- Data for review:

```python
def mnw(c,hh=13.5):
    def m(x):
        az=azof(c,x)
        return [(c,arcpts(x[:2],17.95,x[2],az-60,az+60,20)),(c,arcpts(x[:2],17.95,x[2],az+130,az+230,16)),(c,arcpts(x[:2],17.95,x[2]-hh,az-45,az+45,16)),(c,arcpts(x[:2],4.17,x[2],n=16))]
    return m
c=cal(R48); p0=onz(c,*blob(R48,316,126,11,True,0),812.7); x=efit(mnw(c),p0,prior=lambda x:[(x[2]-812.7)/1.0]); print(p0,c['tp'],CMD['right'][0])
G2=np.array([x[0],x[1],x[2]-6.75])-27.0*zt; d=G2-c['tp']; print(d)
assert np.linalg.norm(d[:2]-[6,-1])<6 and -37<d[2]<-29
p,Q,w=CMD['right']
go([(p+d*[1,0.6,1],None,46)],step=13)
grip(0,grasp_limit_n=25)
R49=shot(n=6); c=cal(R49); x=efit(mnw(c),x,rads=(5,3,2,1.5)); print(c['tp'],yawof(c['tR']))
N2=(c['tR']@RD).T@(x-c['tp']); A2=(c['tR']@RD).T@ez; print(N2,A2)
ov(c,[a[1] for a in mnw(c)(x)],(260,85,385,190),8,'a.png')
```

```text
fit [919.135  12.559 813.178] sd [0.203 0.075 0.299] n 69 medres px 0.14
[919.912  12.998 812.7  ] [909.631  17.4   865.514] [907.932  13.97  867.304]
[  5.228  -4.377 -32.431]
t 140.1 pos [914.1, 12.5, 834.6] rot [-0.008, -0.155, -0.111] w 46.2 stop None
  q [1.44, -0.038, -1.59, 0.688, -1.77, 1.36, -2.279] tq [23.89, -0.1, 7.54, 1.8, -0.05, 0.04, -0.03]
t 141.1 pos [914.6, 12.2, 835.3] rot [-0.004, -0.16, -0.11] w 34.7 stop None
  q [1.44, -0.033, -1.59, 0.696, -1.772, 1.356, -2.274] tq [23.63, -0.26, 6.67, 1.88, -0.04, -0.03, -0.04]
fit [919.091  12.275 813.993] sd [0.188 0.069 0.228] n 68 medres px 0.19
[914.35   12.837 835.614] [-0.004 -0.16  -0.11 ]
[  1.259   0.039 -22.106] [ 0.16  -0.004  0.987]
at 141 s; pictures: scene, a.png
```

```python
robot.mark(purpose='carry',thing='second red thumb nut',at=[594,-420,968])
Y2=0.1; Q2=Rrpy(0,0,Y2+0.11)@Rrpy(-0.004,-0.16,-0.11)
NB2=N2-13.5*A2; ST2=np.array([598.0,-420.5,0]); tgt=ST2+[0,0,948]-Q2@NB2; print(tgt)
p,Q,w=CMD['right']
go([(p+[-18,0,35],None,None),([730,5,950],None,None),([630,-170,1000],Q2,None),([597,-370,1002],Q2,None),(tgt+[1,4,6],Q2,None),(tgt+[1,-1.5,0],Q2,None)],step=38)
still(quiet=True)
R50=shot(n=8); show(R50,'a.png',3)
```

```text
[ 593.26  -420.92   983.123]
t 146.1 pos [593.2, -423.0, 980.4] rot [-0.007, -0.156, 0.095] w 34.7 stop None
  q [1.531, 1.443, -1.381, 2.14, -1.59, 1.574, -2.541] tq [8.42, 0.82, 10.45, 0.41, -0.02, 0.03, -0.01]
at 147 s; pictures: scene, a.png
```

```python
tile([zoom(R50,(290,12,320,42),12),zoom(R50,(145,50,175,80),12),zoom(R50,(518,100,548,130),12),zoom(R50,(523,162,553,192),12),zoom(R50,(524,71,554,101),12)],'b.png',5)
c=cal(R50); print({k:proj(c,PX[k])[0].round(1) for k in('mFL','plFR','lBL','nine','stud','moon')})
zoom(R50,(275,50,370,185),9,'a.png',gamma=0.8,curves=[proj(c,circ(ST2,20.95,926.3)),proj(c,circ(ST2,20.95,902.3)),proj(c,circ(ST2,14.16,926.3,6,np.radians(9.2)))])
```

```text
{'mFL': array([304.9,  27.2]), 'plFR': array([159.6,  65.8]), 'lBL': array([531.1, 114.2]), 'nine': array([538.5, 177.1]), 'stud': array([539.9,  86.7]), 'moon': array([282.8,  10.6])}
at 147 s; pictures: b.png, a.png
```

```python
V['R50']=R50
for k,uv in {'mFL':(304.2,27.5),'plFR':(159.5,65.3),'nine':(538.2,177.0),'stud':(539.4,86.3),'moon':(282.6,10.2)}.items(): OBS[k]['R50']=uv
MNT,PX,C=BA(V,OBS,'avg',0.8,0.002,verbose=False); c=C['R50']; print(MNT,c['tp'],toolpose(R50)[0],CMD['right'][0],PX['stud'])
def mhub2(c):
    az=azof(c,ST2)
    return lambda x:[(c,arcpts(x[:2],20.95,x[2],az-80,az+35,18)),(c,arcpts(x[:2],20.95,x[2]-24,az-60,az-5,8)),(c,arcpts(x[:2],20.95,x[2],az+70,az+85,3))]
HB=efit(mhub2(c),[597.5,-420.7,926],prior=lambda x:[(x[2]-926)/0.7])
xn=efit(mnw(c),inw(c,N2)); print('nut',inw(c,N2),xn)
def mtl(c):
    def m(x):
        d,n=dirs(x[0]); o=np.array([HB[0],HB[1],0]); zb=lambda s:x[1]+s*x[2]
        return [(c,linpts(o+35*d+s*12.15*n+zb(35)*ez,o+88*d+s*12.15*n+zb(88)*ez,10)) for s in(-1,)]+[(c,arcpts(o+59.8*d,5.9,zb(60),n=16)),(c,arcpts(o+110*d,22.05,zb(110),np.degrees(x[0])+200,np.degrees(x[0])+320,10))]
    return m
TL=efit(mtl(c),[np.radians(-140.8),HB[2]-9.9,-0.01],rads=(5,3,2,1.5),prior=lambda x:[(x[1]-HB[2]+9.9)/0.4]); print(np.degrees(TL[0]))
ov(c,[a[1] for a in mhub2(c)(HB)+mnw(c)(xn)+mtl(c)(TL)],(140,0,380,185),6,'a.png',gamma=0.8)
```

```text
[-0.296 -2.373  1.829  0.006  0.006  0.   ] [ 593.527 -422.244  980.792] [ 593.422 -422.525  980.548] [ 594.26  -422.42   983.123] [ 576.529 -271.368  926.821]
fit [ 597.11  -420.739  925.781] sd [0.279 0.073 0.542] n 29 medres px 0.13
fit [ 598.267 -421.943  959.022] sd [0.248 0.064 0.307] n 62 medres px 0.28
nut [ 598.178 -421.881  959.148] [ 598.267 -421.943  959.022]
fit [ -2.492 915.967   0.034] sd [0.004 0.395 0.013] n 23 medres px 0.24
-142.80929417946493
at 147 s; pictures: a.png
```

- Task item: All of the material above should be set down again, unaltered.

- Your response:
```python
def mnw(c,hh=13.5):
    def m(x):
        az=azof(c,x)
        return [(c,arcpts(x[:2],17.95,x[2],az-60,az+60,20)),(c,arcpts(x[:2],17.95,x[2],az+130,az+230,16)),(c,arcpts(x[:2],17.95,x[2]-hh,az-45,az+45,16)),(c,arcpts(x[:2],4.17,x[2],n=16))]
    return m
c=cal(R48); p0=onz(c,*blob(R48,316,126,11,True,0),812.7); x=efit(mnw(c),p0,prior=lambda x:[(x[2]-812.7)/1.0]); print(p0,c['tp'],CMD['right'][0])
G2=np.array([x[0],x[1],x[2]-6.75])-27.0*zt; d=G2-c['tp']; print(d)
assert np.linalg.norm(d[:2]-[6,-1])<6 and -37<d[2]<-29
p,Q,w=CMD['right']
go([(p+d*[1,0.6,1],None,46)],step=13)
grip(0,grasp_limit_n=25)
R49=shot(n=6); c=cal(R49); x=efit(mnw(c),x,rads=(5,3,2,1.5)); print(c['tp'],yawof(c['tR']))
N2=(c['tR']@RD).T@(x-c['tp']); A2=(c['tR']@RD).T@ez; print(N2,A2)
ov(c,[a[1] for a in mnw(c)(x)],(260,85,385,190),8,'a.png')
```

```text
fit [919.135  12.559 813.178] sd [0.203 0.075 0.299] n 69 medres px 0.14
[919.912  12.998 812.7  ] [909.631  17.4   865.514] [907.932  13.97  867.304]
[  5.228  -4.377 -32.431]
t 140.1 pos [914.1, 12.5, 834.6] rot [-0.008, -0.155, -0.111] w 46.2 stop None
  q [1.44, -0.038, -1.59, 0.688, -1.77, 1.36, -2.279] tq [23.89, -0.1, 7.54, 1.8, -0.05, 0.04, -0.03]
t 141.1 pos [914.6, 12.2, 835.3] rot [-0.004, -0.16, -0.11] w 34.7 stop None
  q [1.44, -0.033, -1.59, 0.696, -1.772, 1.356, -2.274] tq [23.63, -0.26, 6.67, 1.88, -0.04, -0.03, -0.04]
fit [919.091  12.275 813.993] sd [0.188 0.069 0.228] n 68 medres px 0.19
[914.35   12.837 835.614] [-0.004 -0.16  -0.11 ]
[  1.259   0.039 -22.106] [ 0.16  -0.004  0.987]
at 141 s; pictures: scene, a.png
```

```python
robot.mark(purpose='carry',thing='second red thumb nut',at=[594,-420,968])
Y2=0.1; Q2=Rrpy(0,0,Y2+0.11)@Rrpy(-0.004,-0.16,-0.11)
NB2=N2-13.5*A2; ST2=np.array([598.0,-420.5,0]); tgt=ST2+[0,0,948]-Q2@NB2; print(tgt)
p,Q,w=CMD['right']
go([(p+[-18,0,35],None,None),([730,5,950],None,None),([630,-170,1000],Q2,None),([597,-370,1002],Q2,None),(tgt+[1,4,6],Q2,None),(tgt+[1,-1.5,0],Q2,None)],step=38)
still(quiet=True)
R50=shot(n=8); show(R50,'a.png',3)
```

```text
[ 593.26  -420.92   983.123]
t 146.1 pos [593.2, -423.0, 980.4] rot [-0.007, -0.156, 0.095] w 34.7 stop None
  q [1.531, 1.443, -1.381, 2.14, -1.59, 1.574, -2.541] tq [8.42, 0.82, 10.45, 0.41, -0.02, 0.03, -0.01]
at 147 s; pictures: scene, a.png
```

```python
tile([zoom(R50,(290,12,320,42),12),zoom(R50,(145,50,175,80),12),zoom(R50,(518,100,548,130),12),zoom(R50,(523,162,553,192),12),zoom(R50,(524,71,554,101),12)],'b.png',5)
c=cal(R50); print({k:proj(c,PX[k])[0].round(1) for k in('mFL','plFR','lBL','nine','stud','moon')})
zoom(R50,(275,50,370,185),9,'a.png',gamma=0.8,curves=[proj(c,circ(ST2,20.95,926.3)),proj(c,circ(ST2,20.95,902.3)),proj(c,circ(ST2,14.16,926.3,6,np.radians(9.2)))])
```

```text
{'mFL': array([304.9,  27.2]), 'plFR': array([159.6,  65.8]), 'lBL': array([531.1, 114.2]), 'nine': array([538.5, 177.1]), 'stud': array([539.9,  86.7]), 'moon': array([282.8,  10.6])}
at 147 s; pictures: b.png, a.png
```

```python
V['R50']=R50
for k,uv in {'mFL':(304.2,27.5),'plFR':(159.5,65.3),'nine':(538.2,177.0),'stud':(539.4,86.3),'moon':(282.6,10.2)}.items(): OBS[k]['R50']=uv
MNT,PX,C=BA(V,OBS,'avg',0.8,0.002,verbose=False); c=C['R50']; print(MNT,c['tp'],toolpose(R50)[0],CMD['right'][0],PX['stud'])
def mhub2(c):
    az=azof(c,ST2)
    return lambda x:[(c,arcpts(x[:2],20.95,x[2],az-80,az+35,18)),(c,arcpts(x[:2],20.95,x[2]-24,az-60,az-5,8)),(c,arcpts(x[:2],20.95,x[2],az+70,az+85,3))]
HB=efit(mhub2(c),[597.5,-420.7,926],prior=lambda x:[(x[2]-926)/0.7])
xn=efit(mnw(c),inw(c,N2)); print('nut',inw(c,N2),xn)
def mtl(c):
    def m(x):
        d,n=dirs(x[0]); o=np.array([HB[0],HB[1],0]); zb=lambda s:x[1]+s*x[2]
        return [(c,linpts(o+35*d+s*12.15*n+zb(35)*ez,o+88*d+s*12.15*n+zb(88)*ez,10)) for s in(-1,)]+[(c,arcpts(o+59.8*d,5.9,zb(60),n=16)),(c,arcpts(o+110*d,22.05,zb(110),np.degrees(x[0])+200,np.degrees(x[0])+320,10))]
    return m
TL=efit(mtl(c),[np.radians(-140.8),HB[2]-9.9,-0.01],rads=(5,3,2,1.5),prior=lambda x:[(x[1]-HB[2]+9.9)/0.4]); print(np.degrees(TL[0]))
ov(c,[a[1] for a in mhub2(c)(HB)+mnw(c)(xn)+mtl(c)(TL)],(140,0,380,185),6,'a.png',gamma=0.8)
```

```text
[-0.296 -2.373  1.829  0.006  0.006  0.   ] [ 593.527 -422.244  980.792] [ 593.422 -422.525  980.548] [ 594.26  -422.42   983.123] [ 576.529 -271.368  926.821]
fit [ 597.11  -420.739  925.781] sd [0.279 0.073 0.542] n 29 medres px 0.13
fit [ 598.267 -421.943  959.022] sd [0.248 0.064 0.307] n 62 medres px 0.28
nut [ 598.178 -421.881  959.148] [ 598.267 -421.943  959.022]
fit [ -2.492 915.967   0.034] sd [0.004 0.395 0.013] n 23 medres px 0.24
-142.80929417946493
at 147 s; pictures: a.png
```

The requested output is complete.